Even when presenting the history of the Branch Davidians, the documentary does not completely condemn Koresh. Gazecki contrasts the two sects that split (one of which formed the Branch Davidians), showing the leader of the other sect as a disreputable criminal. By this comparison, Koresh seems less villainous. Even when detailing Koresh's greatest flaws, the soundtrack shifts to melancholy music that laments rather than condemns the situation.
The film falters when it attempts to justify the more disreputable behavior among the Branch Davidians. Waco contains almost too much sympathy for the Branch Davidians. When dealing with the sexual abuse of children that may have occurred at the compound, the documentary adopts a specious argument based on parental consent, then places blame on the ATF for using this abuse--an area for which the agency has no jurisdiction--as a basis for involvement. The film, like the ATF itself, shifts blame through technicalities.
Waco works hard to humanize the Branch Davidians, but spends most of its energies condemning the behavior of the ATF. Conspiracies abound as the film jumps from one facet of the conflict to another. This non-linear progression highlights the worst errors of the ATF.
According to the film, the use of the media plays a significant role in the agency's behaviors. The film shows the raid to be more of a publicity stunt than a necessary action. The film is unflinching in its characterization of the ATF as a rogue agency that used the Waco standoff to create an appearance of legitimacy through semantics. What would normally be considered "inventory" became "stockpiles." A "sect" became a "cult." Since the documentary is itself a form of the media, it shows a great deal of interest in the manipulation and withholding of this information. "God help us, we want the press" even became a dire plea by the Branch Davidians.

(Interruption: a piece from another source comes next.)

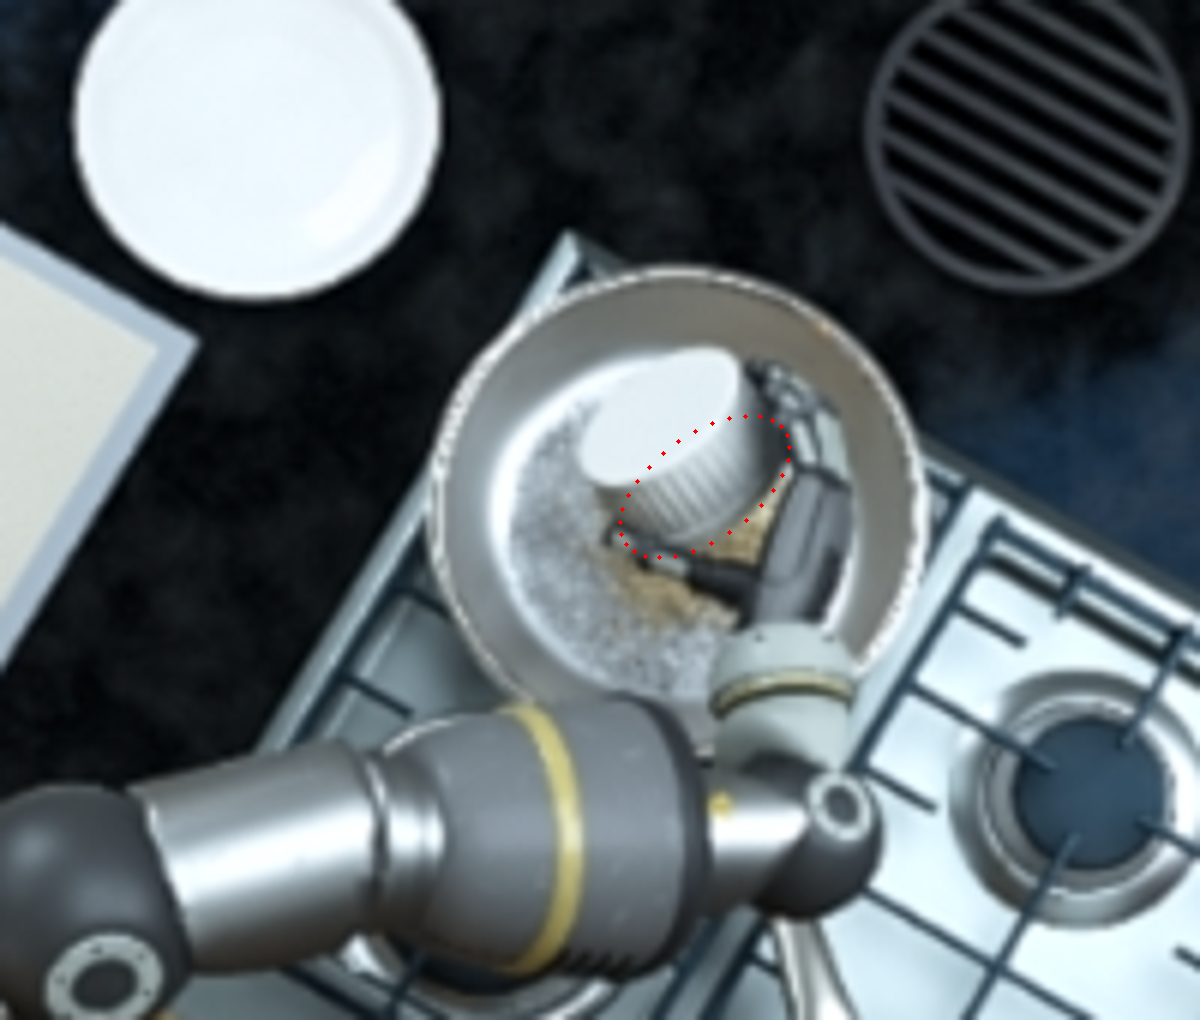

For Gazecki, the greatest crime by the ATF is misrepresentation of the Branch Davidians and of its own motives. The ATF claimed that the raid on the compound was an anti-drug raid, despite evidence to the contrary. The film goes to great lengths and largely succeeds in laying bare the false intentions of the ATF.
With the exception of the treatment of media affairs, the documentary best indicts the ATF through indirect questions for which it has no concrete answers. Waco picks apart disparate bits of information and uses them to bring about logical conclusions. For example, why didn't the Davidians, despite their mass of weapons and knowledge of the raid, immediately bomb the ATF's forces? If the Davidians were the aggressors, why were most of the bullet holes inverted, suggesting the contrary?
The film uses a variety of sources, even bringing in disturbing autopsy footage to suggest other breaches by the ATF. The film becomes jarring and shocking at these points, usually credits for a film. Yet this shock value obscures some of the facts of the case. The mass suicide by the Branch Davidians is insufficiently covered. The gratuitous use of graphic images disgusts the viewer, implying that the ATF was automatically complicit simply because the Davidians died so gruesomely.
However, the major flaw of Waco: The Rules of Engagement is its failure to extend its blame past the ATF. The film concentrates on the ATF to the almost complete exclusion of any other influences. There are few glimpses or references to Attorney General Janet Reno, and even fewer to President Clinton. What role, positive or negative, did these figures have in the conflict? The film fails to provide an adequate answer.
Waco: The Rules of Engagement contains an admirable sympathy for those Branch Davidians who died in 1993. But in making humans out of villains, the film falls prey to the vilification that it hopes to counteract.